Когда жизнь под смертельной угрозой, внезапно сознаются ее глубины. Больная Испания вдохновила Кальдерона, больной Рим – Августина; в грязи и крови диаспоры были созданы лучшие книги Библии… Распространяясь, гниение в конце убивает и дух. Но есть какой-то миг болезни, который духовно напряженнее, подлиннее самого цветущего здоровья. Хрупкий миг, сквозь который – как сквозь окошко – видно то, что обыкновенно скрыто.
Болезненность, нравственное безобразие и юродство имеют у Достоевского бесконечно много оттенков. В этом мире писатель удивительно легко себя чувствует и с точностью угадывает его неожиданные течения, – выбрасывающие вдруг Келлера на исповедь к Мышкину или заставляющие Лебедева плакать о мадам Дюбарри.
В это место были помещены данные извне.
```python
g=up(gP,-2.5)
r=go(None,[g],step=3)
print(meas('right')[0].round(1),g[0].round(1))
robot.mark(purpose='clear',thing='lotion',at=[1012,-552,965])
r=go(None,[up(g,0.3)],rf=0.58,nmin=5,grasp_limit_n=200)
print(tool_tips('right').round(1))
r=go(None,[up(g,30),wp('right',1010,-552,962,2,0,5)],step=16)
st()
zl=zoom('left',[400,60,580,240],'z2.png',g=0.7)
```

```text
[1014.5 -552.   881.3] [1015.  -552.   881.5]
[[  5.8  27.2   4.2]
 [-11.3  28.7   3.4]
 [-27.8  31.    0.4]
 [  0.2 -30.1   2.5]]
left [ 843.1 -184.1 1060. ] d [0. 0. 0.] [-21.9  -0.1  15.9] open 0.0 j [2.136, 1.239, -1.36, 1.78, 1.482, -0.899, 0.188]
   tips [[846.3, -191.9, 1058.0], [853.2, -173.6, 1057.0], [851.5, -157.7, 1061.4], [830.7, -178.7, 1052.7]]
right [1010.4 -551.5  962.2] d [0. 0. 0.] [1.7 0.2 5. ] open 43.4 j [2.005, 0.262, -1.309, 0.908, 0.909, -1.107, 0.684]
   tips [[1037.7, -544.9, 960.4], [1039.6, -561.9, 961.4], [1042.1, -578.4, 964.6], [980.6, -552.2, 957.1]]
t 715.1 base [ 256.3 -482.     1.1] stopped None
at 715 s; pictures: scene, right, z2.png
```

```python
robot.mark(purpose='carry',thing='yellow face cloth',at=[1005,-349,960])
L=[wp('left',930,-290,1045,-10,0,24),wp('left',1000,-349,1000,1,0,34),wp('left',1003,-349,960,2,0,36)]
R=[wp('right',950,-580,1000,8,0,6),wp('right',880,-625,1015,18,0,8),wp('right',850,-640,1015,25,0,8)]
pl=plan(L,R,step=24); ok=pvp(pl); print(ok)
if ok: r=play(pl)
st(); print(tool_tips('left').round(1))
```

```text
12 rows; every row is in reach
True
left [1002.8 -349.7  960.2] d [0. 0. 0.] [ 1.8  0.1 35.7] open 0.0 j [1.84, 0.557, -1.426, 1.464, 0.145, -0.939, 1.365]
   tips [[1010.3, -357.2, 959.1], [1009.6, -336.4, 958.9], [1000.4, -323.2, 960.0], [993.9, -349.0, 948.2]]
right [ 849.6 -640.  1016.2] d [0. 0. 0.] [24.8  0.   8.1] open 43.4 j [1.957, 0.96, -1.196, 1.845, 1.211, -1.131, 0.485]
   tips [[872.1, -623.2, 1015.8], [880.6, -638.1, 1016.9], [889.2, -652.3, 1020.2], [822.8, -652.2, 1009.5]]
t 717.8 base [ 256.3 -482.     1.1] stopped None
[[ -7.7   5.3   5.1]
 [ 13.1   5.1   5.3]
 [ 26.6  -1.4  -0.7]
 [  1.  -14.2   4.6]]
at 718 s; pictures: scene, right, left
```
Достоевский чувствует юродивого в самом себе – и срисовывает с натуры. Юродство – традиционная черта многих деспотических обществ (Китая, Индии, государств ислама, Византии, России). Когда разум принимает сторону рабства, свобода становится юродством. Когда разум не принимает откровения духа, дух юродствует: «Кто хочет быть мудрым в мире сем, тот будь безумным», – сказал апостол Павел. В древней Руси только юродивый смел сказать: «Нельзя молиться за царя-Ирода…»
Н. Ф. Федоров серьезно считал, что государственный строй Руси – самодержавие, ограниченное юродством. Но на Западе Нового времени юродства не было. Только Достоевский создал юродский роман, ввел юродство в европейское искусство. И это было возвращением европейской культуры к ее подлинному христианскому истоку: «для иудеев соблазну, для эллинов безумию» (ап. Павел).